虎嗅

Future Intelligent Horse Roar: What is the Core Focus of the AI Hardware Competition?

原文:未来智能马啸:AI硬件竞争的核心赛点是什么?

Summary of Key Points

This speech was delivered by Ma Xiao, the future CEO of Intelligent CEO, based on his five years of experience in AI hardware entrepreneurship. He discussed three main points:

1. The essence of AI hardware is that it serves as the “ears and eyes” for AI to perceive the real world (collecting data from offline scenarios).

2. The reason early AI hardware initiatives failed was that they tried to move too quickly into implementation, encountering issues related to privacy, design, and usability.

3. The current and future direction for AI hardware is to develop “specialized skill hardware” for specific use cases, with the focus shifting towards system-level innovation and ecosystem building.

1. AI Hardware Is Not Just For Show; It’s the “Ears and Eyes” for AI to Understand the Real World

In the past, headphones and cameras were just tools, but today’s AI hardware acts as sensors that connect AI to the real world. For example, AI-enabled headphones can record entire conversations, and AI cameras can capture scenes for analysis—these types of data are essential for large models since the existing data on the internet is becoming scarce. Real-world scenarios (such as a speech or negotiation) contain valuable information that can be lost without hardware to collect it. In short, the role of AI hardware is to transform invisible offline data into something that AI can process and use to better understand the real world.

2. Why Did Early AI Hardware Fail So Quickly? Three Common Mistakes

After the rise of large models in 2022, many AI hardware products (such as headphones connected to ChatGPT or wearable AI devices) disappeared quickly. The problem wasn’t with the product logic itself but with the hasty approach:

  • Privacy Issues: Excessive collection of user data without proper privacy protection led to users avoiding using the products.
  • Design Issues: Overemphasis on being completely independent (e.g., not requiring a phone connection) resulted in poor performance and battery life issues, affecting the user experience.
  • Usability Issues: Uncomfortable designs (e.g., wearable devices) made it difficult for users to use them regularly.

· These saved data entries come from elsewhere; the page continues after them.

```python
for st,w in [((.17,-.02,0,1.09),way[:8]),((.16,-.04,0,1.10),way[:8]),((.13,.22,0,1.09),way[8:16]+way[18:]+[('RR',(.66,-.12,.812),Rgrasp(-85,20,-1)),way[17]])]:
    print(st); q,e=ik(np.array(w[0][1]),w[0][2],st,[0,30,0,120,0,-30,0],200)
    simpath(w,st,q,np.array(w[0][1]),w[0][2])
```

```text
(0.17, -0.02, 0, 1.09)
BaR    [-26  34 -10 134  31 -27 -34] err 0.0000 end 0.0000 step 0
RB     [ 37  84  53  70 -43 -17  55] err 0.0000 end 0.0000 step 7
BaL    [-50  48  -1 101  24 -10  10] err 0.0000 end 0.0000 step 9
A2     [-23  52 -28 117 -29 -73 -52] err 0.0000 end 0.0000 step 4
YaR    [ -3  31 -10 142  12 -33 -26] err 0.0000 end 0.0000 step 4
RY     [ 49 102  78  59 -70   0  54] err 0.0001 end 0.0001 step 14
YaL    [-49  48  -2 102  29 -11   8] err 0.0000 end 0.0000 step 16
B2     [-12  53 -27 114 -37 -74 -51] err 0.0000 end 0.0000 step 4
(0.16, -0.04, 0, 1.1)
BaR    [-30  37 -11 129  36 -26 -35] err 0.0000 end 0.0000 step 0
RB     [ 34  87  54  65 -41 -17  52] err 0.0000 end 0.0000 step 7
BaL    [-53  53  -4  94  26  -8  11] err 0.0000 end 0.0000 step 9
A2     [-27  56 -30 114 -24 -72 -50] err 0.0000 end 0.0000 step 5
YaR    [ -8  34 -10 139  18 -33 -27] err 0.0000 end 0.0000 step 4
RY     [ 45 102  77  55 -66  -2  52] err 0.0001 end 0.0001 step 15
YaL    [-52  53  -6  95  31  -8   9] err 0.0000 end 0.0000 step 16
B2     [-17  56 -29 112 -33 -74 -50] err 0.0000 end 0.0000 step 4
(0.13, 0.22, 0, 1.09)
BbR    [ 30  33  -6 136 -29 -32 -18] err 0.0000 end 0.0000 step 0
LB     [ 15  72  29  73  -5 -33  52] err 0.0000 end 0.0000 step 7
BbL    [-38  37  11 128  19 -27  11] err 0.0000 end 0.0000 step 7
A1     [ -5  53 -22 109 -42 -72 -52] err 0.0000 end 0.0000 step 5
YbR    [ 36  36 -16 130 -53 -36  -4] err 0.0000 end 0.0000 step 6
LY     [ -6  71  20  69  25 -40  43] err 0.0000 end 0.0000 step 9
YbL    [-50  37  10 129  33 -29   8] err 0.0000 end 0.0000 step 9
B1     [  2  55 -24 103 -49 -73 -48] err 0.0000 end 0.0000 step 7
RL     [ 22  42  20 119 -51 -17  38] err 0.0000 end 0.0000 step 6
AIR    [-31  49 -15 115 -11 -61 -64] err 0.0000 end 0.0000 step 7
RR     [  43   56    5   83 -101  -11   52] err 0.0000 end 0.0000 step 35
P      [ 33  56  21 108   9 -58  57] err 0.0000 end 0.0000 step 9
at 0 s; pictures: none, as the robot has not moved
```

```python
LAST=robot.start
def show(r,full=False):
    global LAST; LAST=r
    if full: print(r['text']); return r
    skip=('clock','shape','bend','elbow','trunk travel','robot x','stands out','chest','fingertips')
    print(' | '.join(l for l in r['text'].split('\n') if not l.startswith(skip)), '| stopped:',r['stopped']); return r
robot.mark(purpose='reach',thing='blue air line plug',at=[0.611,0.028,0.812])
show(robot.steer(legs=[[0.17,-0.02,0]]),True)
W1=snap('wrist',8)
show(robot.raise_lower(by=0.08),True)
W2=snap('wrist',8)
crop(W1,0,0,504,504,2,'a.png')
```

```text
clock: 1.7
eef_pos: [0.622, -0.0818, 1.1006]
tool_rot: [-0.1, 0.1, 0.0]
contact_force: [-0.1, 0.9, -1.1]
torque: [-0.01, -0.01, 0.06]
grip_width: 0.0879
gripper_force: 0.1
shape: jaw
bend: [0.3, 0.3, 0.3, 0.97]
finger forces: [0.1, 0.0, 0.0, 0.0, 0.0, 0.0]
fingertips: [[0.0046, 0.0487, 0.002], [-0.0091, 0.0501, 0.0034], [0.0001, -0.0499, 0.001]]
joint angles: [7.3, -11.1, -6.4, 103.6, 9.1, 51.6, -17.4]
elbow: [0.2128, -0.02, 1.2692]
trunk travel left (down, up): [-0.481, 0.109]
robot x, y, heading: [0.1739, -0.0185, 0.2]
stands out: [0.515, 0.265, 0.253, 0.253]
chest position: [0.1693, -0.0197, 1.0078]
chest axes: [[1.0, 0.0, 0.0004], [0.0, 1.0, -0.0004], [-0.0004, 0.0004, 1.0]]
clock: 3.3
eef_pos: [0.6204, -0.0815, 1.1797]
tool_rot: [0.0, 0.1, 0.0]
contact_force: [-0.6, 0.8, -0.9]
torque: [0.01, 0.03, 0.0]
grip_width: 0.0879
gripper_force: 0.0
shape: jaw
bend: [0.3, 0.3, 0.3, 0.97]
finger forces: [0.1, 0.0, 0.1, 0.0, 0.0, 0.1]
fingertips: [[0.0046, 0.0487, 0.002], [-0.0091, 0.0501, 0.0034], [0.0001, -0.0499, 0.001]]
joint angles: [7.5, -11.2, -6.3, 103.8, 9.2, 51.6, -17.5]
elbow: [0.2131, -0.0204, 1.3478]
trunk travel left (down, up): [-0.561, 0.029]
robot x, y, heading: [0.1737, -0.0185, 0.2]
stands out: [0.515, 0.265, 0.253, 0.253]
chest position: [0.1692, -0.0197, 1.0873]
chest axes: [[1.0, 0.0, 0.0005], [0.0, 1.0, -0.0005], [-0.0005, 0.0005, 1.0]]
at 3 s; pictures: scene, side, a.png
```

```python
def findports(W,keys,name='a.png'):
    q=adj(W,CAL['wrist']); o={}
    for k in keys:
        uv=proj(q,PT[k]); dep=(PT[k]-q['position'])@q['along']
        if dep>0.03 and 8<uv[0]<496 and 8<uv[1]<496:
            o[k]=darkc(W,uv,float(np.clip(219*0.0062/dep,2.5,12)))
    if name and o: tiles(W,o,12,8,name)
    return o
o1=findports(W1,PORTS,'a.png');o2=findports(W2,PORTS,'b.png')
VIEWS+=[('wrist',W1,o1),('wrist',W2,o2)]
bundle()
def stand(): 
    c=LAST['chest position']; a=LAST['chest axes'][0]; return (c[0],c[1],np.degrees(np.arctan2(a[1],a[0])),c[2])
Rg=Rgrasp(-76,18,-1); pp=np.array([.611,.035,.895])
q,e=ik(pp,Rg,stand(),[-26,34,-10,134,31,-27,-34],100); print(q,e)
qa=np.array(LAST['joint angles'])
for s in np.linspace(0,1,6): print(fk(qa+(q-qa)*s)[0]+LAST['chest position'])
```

Another common misconception is that entrepreneurs focus too much on a futuristic appearance while neglecting practical user needs. For instance, there are limited options for wearables on wrists or necks, and users often ask, “What value does this device bring to my daily life?” If these questions aren’t addressed effectively, the product won’t sell.

3. Can Only 1% of People Use AI? The Key Lies in “Zero Friction” and Proactive AI Assistance

The AI industry currently faces a stark divide: 1% of users can make full use of AI (e.g., using it as a standalone tool), while 99% use it superficially. To make AI more accessible to the general public, Ma Xiao suggested two solutions:

  • Zero-friction data collection: Devices that continuously collect data without requiring user intervention (e.g., always-on headphones that automatically record conversations and decisions).
  • Proactive AI services: Providing assistance before users need it (e.g., reminding them of potential pitfalls during negotiations).

In other words, the goal is to reduce the complexity of using AI by automating processes and making it more like a helpful assistant rather than a cumbersome tool.

4. The Right Approach to Developing AI Hardware Today: Customization for Specific Use Cases + Sharing a “Common AI Brain”

Ma Xiao outlined a practical strategy: Customized hardware for specific use cases = hardware with specialized functions. For example, business negotiation headphones could include legal advice features, and children’s cameras could have image recognition and educational capabilities. All these devices would share a central “AI brain” that serves as a common infrastructure for the entire industry. This approach reduces development costs and ensures a consistent user experience across different products.

5. What Will Determine the Success of Future AI Hardware? System-Level Innovation and Ecosystems

After 2026, the competitive advantage in the AI hardware market won’t lie in a single hit product but in system-level innovation. For example, should a device be able to continuously update its features (e.g., adding emotional support functions) and offer a complete service ecosystem (data collection → analysis → proactive assistance). More importantly, it’s about building an ecosystem where various AI devices (headphones, glasses, watches, etc.) can work together seamlessly. Without such services and an integrated ecosystem, products will quickly become obsolete.

In summary, the future of AI hardware lies in providing long-term value through continuous innovation and a comprehensive ecosystem. Instead of focusing on one hit product, the goal is to create an evolving AI assistant that becomes an integral part of users’ lives.

Conclusion

AI hardware acts as the physical extension of AI’s capabilities. The focus should first be on ensuring users are willing and happy to use it, with a user-friendly experience. In the future, success will hinge on building robust systems and ecosystems. For entrepreneurs, it’s essential to consider how their hardware can solve real problems for users. For consumers, future AI hardware will become more intuitive, adapting to their needs without requiring complex setup processes.